Schließlich gelangten sie an einen großen Fluß. Als er noch in seiner Sphinxgestalt gewesen war, hatte Bink ihn überquert, ohne sonderlich auf ihn zu achten, doch nun stellte er ein tödliches Hindernis dar. Kleine Wellenringe wiesen auf Raubtiere hin, und über dem Wasser schwebten gespenstische Nebelschwaden. Bink schleuderte einen Schlammklumpen ins Wasser, und sofort wurde er von einer riesigen krebsartigen Schere gepackt. Den Rest des Ungeheuers sah er nicht, so daß er nicht wußte, ob es sich dabei um eine Meerkrabbe, um einen gigantischen Panzerkrebs oder einfach nur um eine körperlose Schere handeln mochte.
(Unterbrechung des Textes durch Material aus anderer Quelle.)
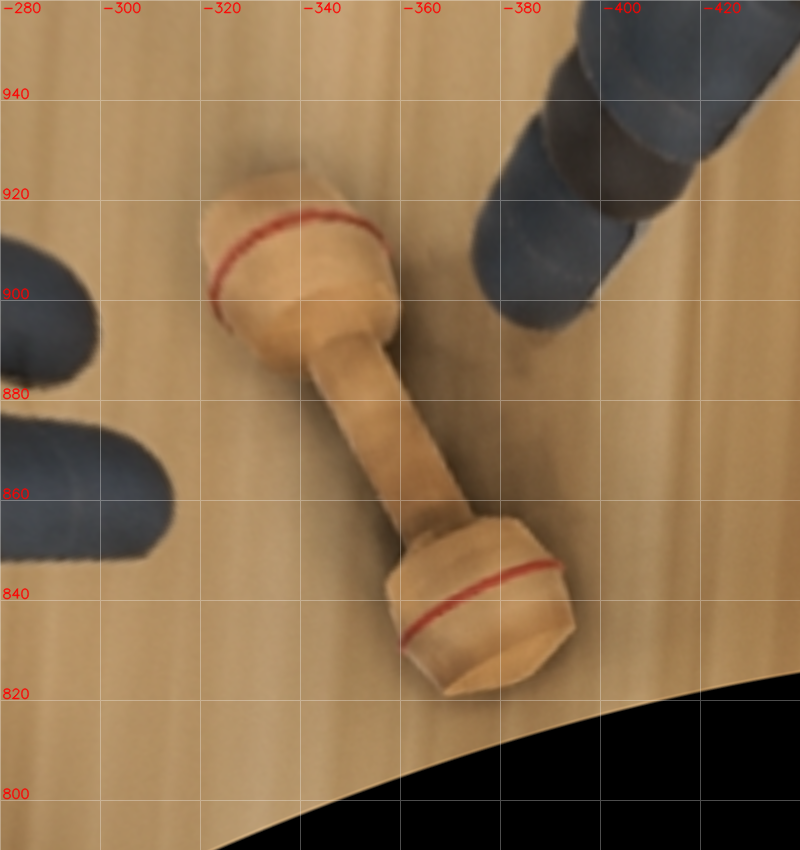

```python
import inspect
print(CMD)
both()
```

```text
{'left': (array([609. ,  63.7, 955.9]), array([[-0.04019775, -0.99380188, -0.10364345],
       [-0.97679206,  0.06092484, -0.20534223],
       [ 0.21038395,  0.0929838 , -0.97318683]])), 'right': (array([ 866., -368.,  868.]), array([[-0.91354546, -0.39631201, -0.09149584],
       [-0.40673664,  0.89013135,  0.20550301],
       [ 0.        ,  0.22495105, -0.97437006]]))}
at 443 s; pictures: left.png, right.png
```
Aber schwimmengehen wollte er hier lieber nicht.

Am Ufer lagen zahlreiche runde Steine. Der Fluß hatte von Steinen nicht so viel zu befürchten wie die Bäume. Trotzdem war es ratsam, vorsichtig zu sein. Bink stocherte mit seinem Stock auf ihnen herum, um sich davon zu überzeugen, daß es keine magischen Trugbilder waren. Zum Glück waren es keine. Er stocherte auch versuchsweise mit seinem Stock in eine hübsche Wasserlilie hinein, und die Pflanze verschlang sofort drei Zoll von seiner Stockspitze. Seine Vorsicht war also durchaus gerechtfertigt.

»Also gut«, sagte er, nachdem sie einen Vorrat an Steinen eingesammelt hatten. »Wir werden versuchen, ihn aus dem Hinterhalt zu überfallen. Wir legen die Schlingschlaufen auf seinen wahrscheinlichen Fluchtweg und decken sie mit Blättern zu. Dann kannst du ihn mit Schlingen bewerfen, während ich die Steine nach ihm schleudere. Er wird den Steinen und Schlingen ausweichen und sich erst einmal zurückziehen. Dabei muß er aber auf uns beide achten, folglich könnte er in eine der Schlingen treten. Sie wird seinen Fuß umklammern, und während er versucht, sie abzubekommen, ist er angreifbar. Vielleicht erwischen wir ihn dann. Wir holen uns etwas Stoff von einem Deckenbaum, den wir ihm über den Kopf werfen, damit er uns nicht sehen und verwandeln kann, oder wir halten ihm den Hypnokürbis vors Gesicht. Dann wird er aufgeben müssen.«

»Ja«, sagte sie.

Sie machten alles bereit. Die getarnten Schlingen erstreckten sich von einem hungrigen Gewirrbaum bis zu dem Nest der Ameisenlöwen, und sie selbst versteckten sich hinter einem unsichtbaren Busch, den sie zufällig entdeckt hatten. Auf andere Weise konnte man diese harmlosen, mitunter allerdings ziemlich lästigen Gewächse auch gar nicht ausfindig machen. Wenn man sich dahinter versteckte, dann war man ebenfalls unsichtbar, solange der Busch sich zwischen ihnen und dem Betrachter befand. Sie setzten sich und warteten.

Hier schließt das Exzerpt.